WELLESLEY ISLAND – A recent whitepaper titled “Breaking Down the Barriers to Siting Renewable Energy in New York State,” released last month by the New York League of Conservation Voters, describes New York’s ambitious renewable energy goals, i.e., 100 percent clean power by 2040. The report chronicles the frustrating lack of progress toward those goals and recommends a series of policy initiatives to overcome what the authors view as barriers to renewable energy siting in the state.
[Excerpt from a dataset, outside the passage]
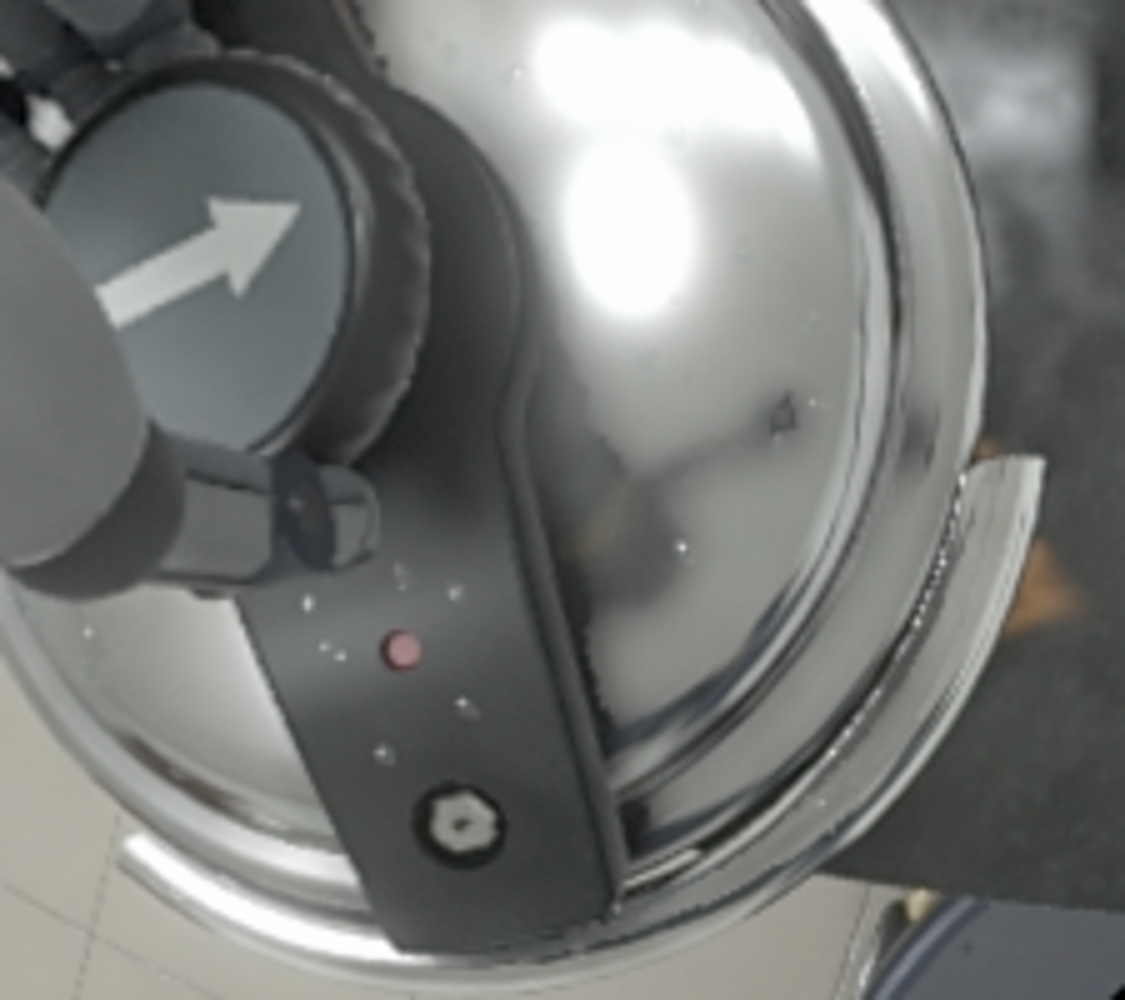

The league’s report cites local opposition to large-scale renewable projects as one of the principal barriers to meeting New York’s future energy goals. Having played a role in opposing three industrial wind projects in Jefferson County, my perspective is that there should be barriers to distant policymakers deciding how rural New Yorkers should live and how we should engage in the siting process.
The report admonishes communities that adopt local laws for the purpose of thwarting renewable development. They use Clayton as an example.
Never mind the fact these communities, first and foremost, have the statutory responsibility to protect the health, safety and general welfare of their residents. None of the other players in the energy siting process has a similar responsibility – not the New York State Energy Research and Development Authority, not the Article 10 Siting Board, not the developers and not the League of Conservation Voters.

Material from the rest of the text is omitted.